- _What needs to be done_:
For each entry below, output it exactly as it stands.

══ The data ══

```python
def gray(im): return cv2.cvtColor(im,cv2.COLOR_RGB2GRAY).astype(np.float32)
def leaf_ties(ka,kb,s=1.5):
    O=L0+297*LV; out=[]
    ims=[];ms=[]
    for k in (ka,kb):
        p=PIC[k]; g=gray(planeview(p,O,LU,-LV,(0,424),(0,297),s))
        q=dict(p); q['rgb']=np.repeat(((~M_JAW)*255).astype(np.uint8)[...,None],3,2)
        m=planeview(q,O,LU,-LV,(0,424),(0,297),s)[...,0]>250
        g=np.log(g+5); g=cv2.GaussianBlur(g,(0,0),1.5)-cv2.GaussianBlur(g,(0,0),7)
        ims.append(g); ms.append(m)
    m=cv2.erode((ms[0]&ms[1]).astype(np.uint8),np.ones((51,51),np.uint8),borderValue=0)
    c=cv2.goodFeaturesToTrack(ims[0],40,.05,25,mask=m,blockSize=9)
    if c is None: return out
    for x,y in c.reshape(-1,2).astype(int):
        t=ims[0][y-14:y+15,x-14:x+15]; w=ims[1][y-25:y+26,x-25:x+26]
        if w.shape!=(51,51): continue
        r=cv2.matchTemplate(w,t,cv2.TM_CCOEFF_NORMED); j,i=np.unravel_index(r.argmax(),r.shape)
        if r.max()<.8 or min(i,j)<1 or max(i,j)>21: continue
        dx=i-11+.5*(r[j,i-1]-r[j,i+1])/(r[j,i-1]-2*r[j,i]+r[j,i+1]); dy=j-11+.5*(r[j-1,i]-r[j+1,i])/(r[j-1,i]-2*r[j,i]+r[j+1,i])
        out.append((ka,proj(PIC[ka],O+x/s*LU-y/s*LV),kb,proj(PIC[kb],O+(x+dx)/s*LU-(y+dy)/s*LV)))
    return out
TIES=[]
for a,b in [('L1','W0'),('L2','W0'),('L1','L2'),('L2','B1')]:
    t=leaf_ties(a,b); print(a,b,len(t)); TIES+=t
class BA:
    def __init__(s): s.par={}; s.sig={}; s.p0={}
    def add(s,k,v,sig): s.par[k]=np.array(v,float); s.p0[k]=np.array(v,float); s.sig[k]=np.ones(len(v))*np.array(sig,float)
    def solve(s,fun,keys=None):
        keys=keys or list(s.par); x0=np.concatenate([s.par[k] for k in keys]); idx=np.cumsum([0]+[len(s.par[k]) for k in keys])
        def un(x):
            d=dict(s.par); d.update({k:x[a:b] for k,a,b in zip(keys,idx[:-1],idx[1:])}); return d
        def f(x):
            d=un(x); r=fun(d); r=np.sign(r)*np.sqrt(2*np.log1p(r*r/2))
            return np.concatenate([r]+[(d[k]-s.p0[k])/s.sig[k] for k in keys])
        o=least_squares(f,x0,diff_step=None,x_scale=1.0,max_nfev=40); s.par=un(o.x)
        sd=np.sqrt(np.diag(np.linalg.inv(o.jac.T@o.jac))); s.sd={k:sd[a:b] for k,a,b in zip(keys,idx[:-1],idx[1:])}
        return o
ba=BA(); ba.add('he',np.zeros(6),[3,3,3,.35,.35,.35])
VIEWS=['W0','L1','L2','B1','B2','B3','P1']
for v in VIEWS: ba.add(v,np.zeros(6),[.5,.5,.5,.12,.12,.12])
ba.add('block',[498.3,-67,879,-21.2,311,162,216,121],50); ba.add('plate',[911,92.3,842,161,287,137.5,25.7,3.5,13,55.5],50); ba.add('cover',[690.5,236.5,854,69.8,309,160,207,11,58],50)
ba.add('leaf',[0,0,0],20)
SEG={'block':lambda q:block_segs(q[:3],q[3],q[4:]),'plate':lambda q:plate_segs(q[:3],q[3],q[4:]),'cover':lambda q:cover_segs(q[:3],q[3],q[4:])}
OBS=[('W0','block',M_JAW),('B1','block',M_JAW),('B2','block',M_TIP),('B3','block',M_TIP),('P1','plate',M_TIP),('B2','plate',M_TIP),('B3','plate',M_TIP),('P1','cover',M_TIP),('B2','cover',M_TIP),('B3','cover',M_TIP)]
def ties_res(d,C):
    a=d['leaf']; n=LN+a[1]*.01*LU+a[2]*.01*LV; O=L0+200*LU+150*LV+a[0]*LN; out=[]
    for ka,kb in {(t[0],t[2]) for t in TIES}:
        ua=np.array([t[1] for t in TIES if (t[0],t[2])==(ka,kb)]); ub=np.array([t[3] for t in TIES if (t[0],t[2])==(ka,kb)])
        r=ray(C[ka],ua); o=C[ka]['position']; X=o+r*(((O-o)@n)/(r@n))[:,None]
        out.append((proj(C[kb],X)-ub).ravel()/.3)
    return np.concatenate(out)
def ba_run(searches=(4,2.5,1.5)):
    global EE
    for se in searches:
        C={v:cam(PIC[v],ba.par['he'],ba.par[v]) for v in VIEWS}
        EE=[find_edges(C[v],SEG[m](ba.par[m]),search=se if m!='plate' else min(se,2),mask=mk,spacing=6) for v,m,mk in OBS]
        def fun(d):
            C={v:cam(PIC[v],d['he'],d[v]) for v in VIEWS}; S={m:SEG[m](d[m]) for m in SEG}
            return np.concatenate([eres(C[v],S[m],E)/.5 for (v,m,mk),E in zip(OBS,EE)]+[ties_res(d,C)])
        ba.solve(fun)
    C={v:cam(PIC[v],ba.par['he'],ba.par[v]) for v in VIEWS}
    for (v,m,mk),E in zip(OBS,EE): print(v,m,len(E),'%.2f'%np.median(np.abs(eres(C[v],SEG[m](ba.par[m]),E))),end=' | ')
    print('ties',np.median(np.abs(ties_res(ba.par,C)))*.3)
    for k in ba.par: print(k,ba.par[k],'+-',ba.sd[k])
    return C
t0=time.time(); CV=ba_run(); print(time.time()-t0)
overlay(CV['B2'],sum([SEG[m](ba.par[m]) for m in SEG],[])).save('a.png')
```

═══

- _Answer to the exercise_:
```python
def gray(im): return cv2.cvtColor(im,cv2.COLOR_RGB2GRAY).astype(np.float32)
def leaf_ties(ka,kb,s=1.5):
    O=L0+297*LV; out=[]
    ims=[];ms=[]
    for k in (ka,kb):
        p=PIC[k]; g=gray(planeview(p,O,LU,-LV,(0,424),(0,297),s))
        q=dict(p); q['rgb']=np.repeat(((~M_JAW)*255).astype(np.uint8)[...,None],3,2)
        m=planeview(q,O,LU,-LV,(0,424),(0,297),s)[...,0]>250
        g=np.log(g+5); g=cv2.GaussianBlur(g,(0,0),1.5)-cv2.GaussianBlur(g,(0,0),7)
        ims.append(g); ms.append(m)
    m=cv2.erode((ms[0]&ms[1]).astype(np.uint8),np.ones((51,51),np.uint8),borderValue=0)
    c=cv2.goodFeaturesToTrack(ims[0],40,.05,25,mask=m,blockSize=9)
    if c is None: return out
    for x,y in c.reshape(-1,2).astype(int):
        t=ims[0][y-14:y+15,x-14:x+15]; w=ims[1][y-25:y+26,x-25:x+26]
        if w.shape!=(51,51): continue
        r=cv2.matchTemplate(w,t,cv2.TM_CCOEFF_NORMED); j,i=np.unravel_index(r.argmax(),r.shape)
        if r.max()<.8 or min(i,j)<1 or max(i,j)>21: continue
        dx=i-11+.5*(r[j,i-1]-r[j,i+1])/(r[j,i-1]-2*r[j,i]+r[j,i+1]); dy=j-11+.5*(r[j-1,i]-r[j+1,i])/(r[j-1,i]-2*r[j,i]+r[j+1,i])
        out.append((ka,proj(PIC[ka],O+x/s*LU-y/s*LV),kb,proj(PIC[kb],O+(x+dx)/s*LU-(y+dy)/s*LV)))
    return out
TIES=[]
for a,b in [('L1','W0'),('L2','W0'),('L1','L2'),('L2','B1')]:
    t=leaf_ties(a,b); print(a,b,len(t)); TIES+=t
class BA:
    def __init__(s): s.par={}; s.sig={}; s.p0={}
    def add(s,k,v,sig): s.par[k]=np.array(v,float); s.p0[k]=np.array(v,float); s.sig[k]=np.ones(len(v))*np.array(sig,float)
    def solve(s,fun,keys=None):
        keys=keys or list(s.par); x0=np.concatenate([s.par[k] for k in keys]); idx=np.cumsum([0]+[len(s.par[k]) for k in keys])
        def un(x):
            d=dict(s.par); d.update({k:x[a:b] for k,a,b in zip(keys,idx[:-1],idx[1:])}); return d
        def f(x):
            d=un(x); r=fun(d); r=np.sign(r)*np.sqrt(2*np.log1p(r*r/2))
            return np.concatenate([r]+[(d[k]-s.p0[k])/s.sig[k] for k in keys])
        o=least_squares(f,x0,diff_step=None,x_scale=1.0,max_nfev=40); s.par=un(o.x)
        sd=np.sqrt(np.diag(np.linalg.inv(o.jac.T@o.jac))); s.sd={k:sd[a:b] for k,a,b in zip(keys,idx[:-1],idx[1:])}
        return o
ba=BA(); ba.add('he',np.zeros(6),[3,3,3,.35,.35,.35])
VIEWS=['W0','L1','L2','B1','B2','B3','P1']
for v in VIEWS: ba.add(v,np.zeros(6),[.5,.5,.5,.12,.12,.12])
ba.add('block',[498.3,-67,879,-21.2,311,162,216,121],50); ba.add('plate',[911,92.3,842,161,287,137.5,25.7,3.5,13,55.5],50); ba.add('cover',[690.5,236.5,854,69.8,309,160,207,11,58],50)
ba.add('leaf',[0,0,0],20)
SEG={'block':lambda q:block_segs(q[:3],q[3],q[4:]),'plate':lambda q:plate_segs(q[:3],q[3],q[4:]),'cover':lambda q:cover_segs(q[:3],q[3],q[4:])}
OBS=[('W0','block',M_JAW),('B1','block',M_JAW),('B2','block',M_TIP),('B3','block',M_TIP),('P1','plate',M_TIP),('B2','plate',M_TIP),('B3','plate',M_TIP),('P1','cover',M_TIP),('B2','cover',M_TIP),('B3','cover',M_TIP)]
def ties_res(d,C):
    a=d['leaf']; n=LN+a[1]*.01*LU+a[2]*.01*LV; O=L0+200*LU+150*LV+a[0]*LN; out=[]
    for ka,kb in {(t[0],t[2]) for t in TIES}:
        ua=np.array([t[1] for t in TIES if (t[0],t[2])==(ka,kb)]); ub=np.array([t[3] for t in TIES if (t[0],t[2])==(ka,kb)])
        r=ray(C[ka],ua); o=C[ka]['position']; X=o+r*(((O-o)@n)/(r@n))[:,None]
        out.append((proj(C[kb],X)-ub).ravel()/.3)
    return np.concatenate(out)
def ba_run(searches=(4,2.5,1.5)):
    global EE
    for se in searches:
        C={v:cam(PIC[v],ba.par['he'],ba.par[v]) for v in VIEWS}
        EE=[find_edges(C[v],SEG[m](ba.par[m]),search=se if m!='plate' else min(se,2),mask=mk,spacing=6) for v,m,mk in OBS]
        def fun(d):
            C={v:cam(PIC[v],d['he'],d[v]) for v in VIEWS}; S={m:SEG[m](d[m]) for m in SEG}
            return np.concatenate([eres(C[v],S[m],E)/.5 for (v,m,mk),E in zip(OBS,EE)]+[ties_res(d,C)])
        ba.solve(fun)
    C={v:cam(PIC[v],ba.par['he'],ba.par[v]) for v in VIEWS}
    for (v,m,mk),E in zip(OBS,EE): print(v,m,len(E),'%.2f'%np.median(np.abs(eres(C[v],SEG[m](ba.par[m]),E))),end=' | ')
    print('ties',np.median(np.abs(ties_res(ba.par,C)))*.3)
    for k in ba.par: print(k,ba.par[k],'+-',ba.sd[k])
    return C
t0=time.time(); CV=ba_run(); print(time.time()-t0)
overlay(CV['B2'],sum([SEG[m](ba.par[m]) for m in SEG],[])).save('a.png')
```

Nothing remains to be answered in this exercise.